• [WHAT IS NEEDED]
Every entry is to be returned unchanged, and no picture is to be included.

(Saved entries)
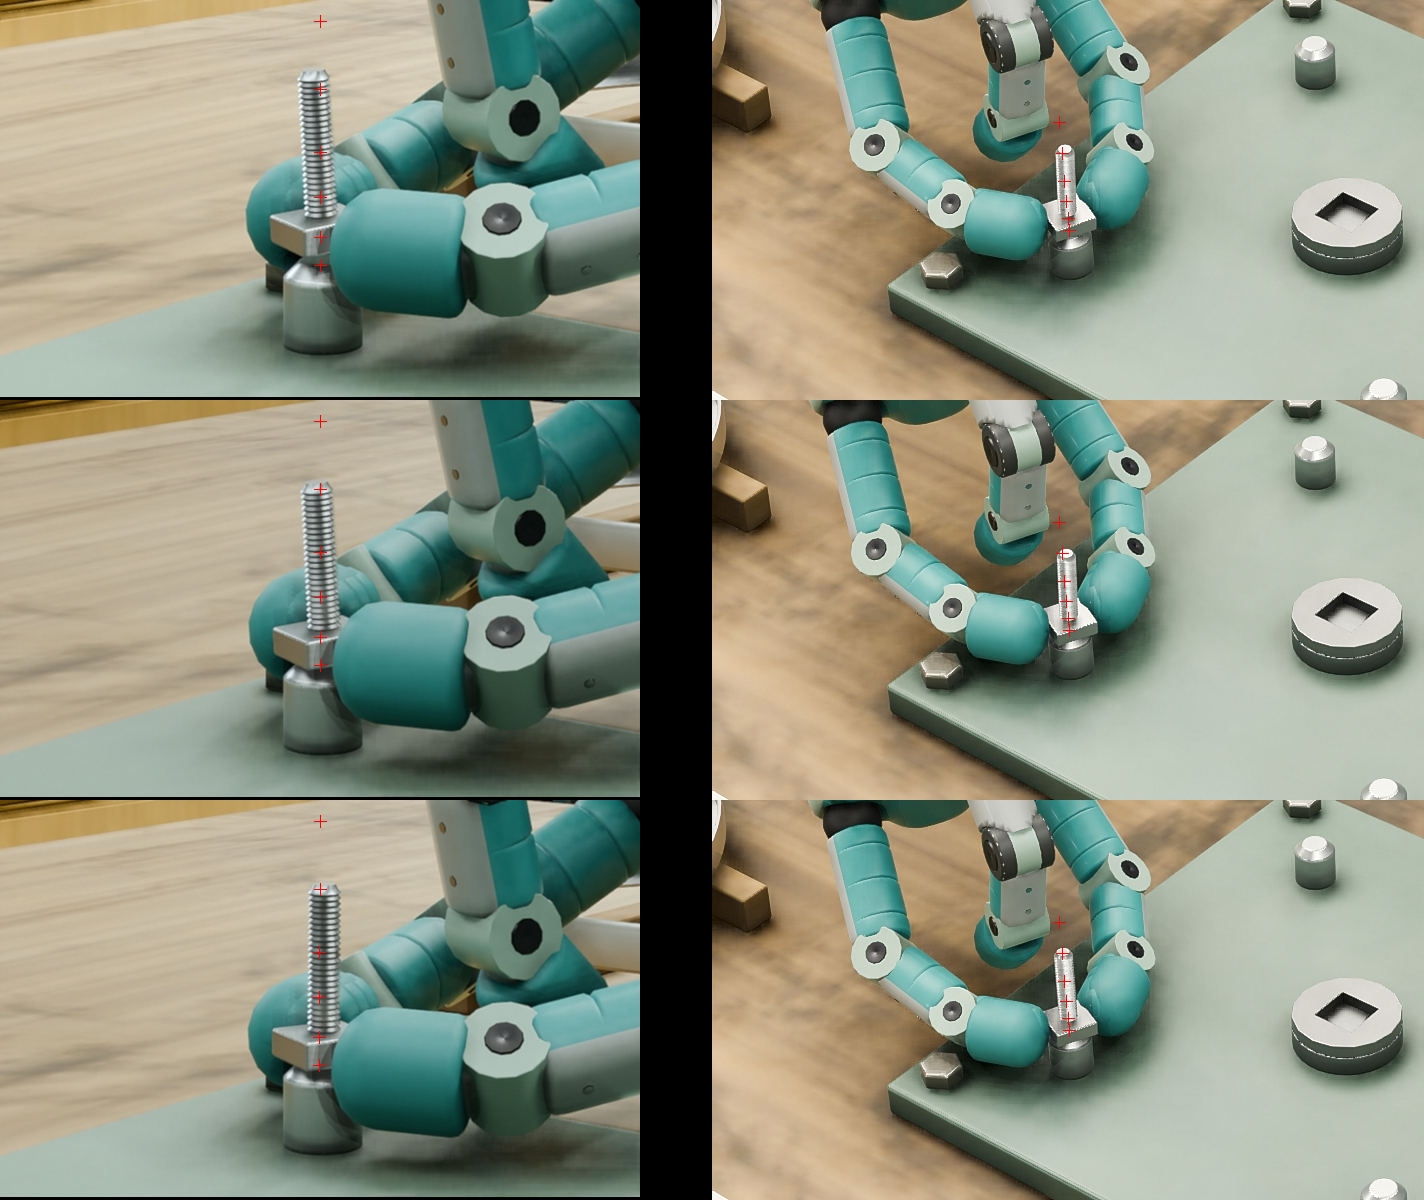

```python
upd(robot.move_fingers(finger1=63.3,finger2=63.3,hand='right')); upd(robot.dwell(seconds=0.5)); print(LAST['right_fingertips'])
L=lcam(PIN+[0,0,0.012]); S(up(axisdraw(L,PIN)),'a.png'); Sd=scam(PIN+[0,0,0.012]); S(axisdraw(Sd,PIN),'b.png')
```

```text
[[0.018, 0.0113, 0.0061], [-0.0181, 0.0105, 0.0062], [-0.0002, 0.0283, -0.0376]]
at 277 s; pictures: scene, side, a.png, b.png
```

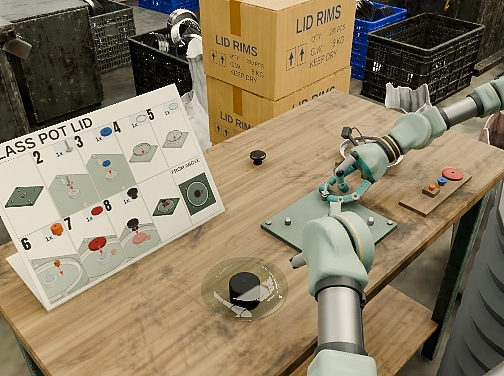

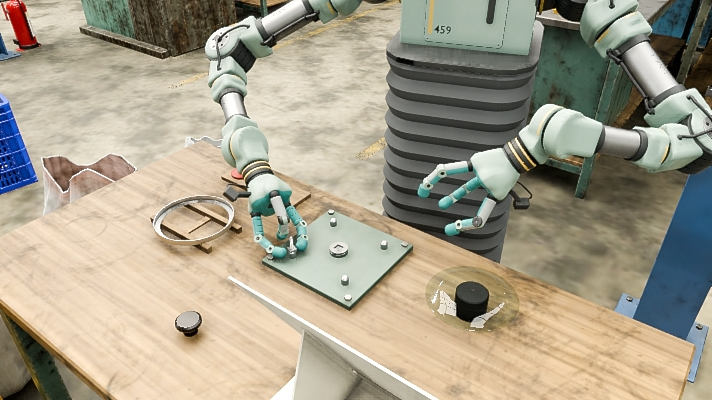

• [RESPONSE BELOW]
```python
upd(robot.move_fingers(finger1=63.3,finger2=63.3,hand='right')); upd(robot.dwell(seconds=0.5)); print(LAST['right_fingertips'])
L=lcam(PIN+[0,0,0.012]); S(up(axisdraw(L,PIN)),'a.png'); Sd=scam(PIN+[0,0,0.012]); S(axisdraw(Sd,PIN),'b.png')
```

```text
[[0.018, 0.0113, 0.0061], [-0.0181, 0.0105, 0.0062], [-0.0002, 0.0283, -0.0376]]
at 277 s; pictures: scene, side, a.png, b.png
```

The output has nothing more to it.